Dès mercredi, Shein installe cinq corners dans des BHV situés en province

Image d'illustration. SheinShein / PR-ADN
Le géant chinois de la mode à petit prix Shein poursuit son implantation en France en inaugurant mercredi cinq espaces de vente éphémères au sein de magasins BHV situés dans différentes villes de province.
Tl;dr
- Shein ouvre dans quatre BHV de province mercredi.
- Polémiques persistantes : éthique, concurrence, environnement.
- Modèle de gestion et offre progressivement adaptés localement.
Nouvelles implantations régionales pour Shein malgré les controverses
Dès ce mercredi, l’enseigne de mode en ligne Shein inaugure des boutiques dans quatre BHV en province, accélérant ainsi une stratégie initialement prévue pour fin 2025. Ce déploiement rapide intervient à la suite du partenariat officialisé à l’automne dernier entre la Société des grands magasins (SGM) – dirigée par Frédéric Merlin – et le géant chinois du prêt-à-porter, déjà sous le feu des critiques.
Un partenariat sous haute tension médiatique et politique
La première boutique physique au monde de Shein, ouverte en novembre au sein du mythique BHV Marais, avait déjà provoqué une vive polémique. La tempête s’était accentuée après la découverte d’objets polémiques sur le site de la marque : poupées sexuelles à l’effigie d’enfants et armes de catégorie A vendues via des tiers. Face à cette crise, Frédéric Merlin avait préféré reporter les ouvertures régionales, invoquant alors un besoin d’« adapter l’offre » et la « politique de prix » afin de mieux répondre aux attentes des clients.
Nouveau modèle commercial et adaptation locale progressive
Les nouveaux espaces commerciaux – répartis sur 500 à 1 000 m² à Limoges, Angers, Dijon et Grenoble – seront inaugurés progressivement. Selon le porte-parole français de Shein, Quentin Ruffat, l’assortiment proposé restera d’abord centré sur la collection « hivernale », mais s’élargira dès avril avec davantage de produits saisonniers et adaptés aux préférences locales. Le modèle d’exploitation évolue également : désormais, la gestion des commandes incombera à Shein tandis que la SGM continuera d’administrer les vendeurs. Le BHV percevra désormais une commission sur chaque vente.

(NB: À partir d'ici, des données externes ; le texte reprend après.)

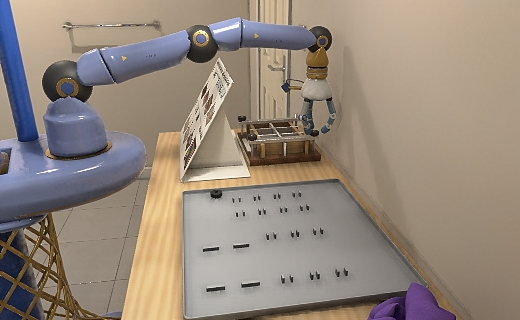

Cette expérimentation reste cependant suspendue à ses résultats : si le succès n’est pas au rendez-vous dans un an, l’essai sera abandonné.
Parmi les précisions apportées récemment figure également une volonté d’ajuster les prix en magasin – un point sensible pour nombre de clients, parfois déçus par des tarifs jugés plus élevés qu’en ligne. À cela s’ajoute une diversification prévue de l’offre : grandes tailles, mode enfantine ou encore opérations commerciales spécifiques sont annoncées.
L’opposition locale persiste, mais Shein vise large
Malgré ces ajustements, la contestation ne faiblit pas chez certains élus locaux comme Nathalie Koenders, maire PS de Dijon, ou encore Éric Piolle, maire écologiste de Grenoble. Même le groupe historique Galeries Lafayette a coupé les ponts avec la SGM sur sept magasins désormais rebaptisés BHV pour marquer son désaccord avec l’arrivée du géant chinois dans ses anciens murs.
Pourtant, côté chiffres, Shein revendique un « succès populaire » avec quelque 25 millions d’utilisateurs uniques français, dont 95 % résideraient hors des grandes métropoles. De quoi expliquer une stratégie régionale qui intrigue autant qu’elle divise aujourd’hui le paysage commercial français.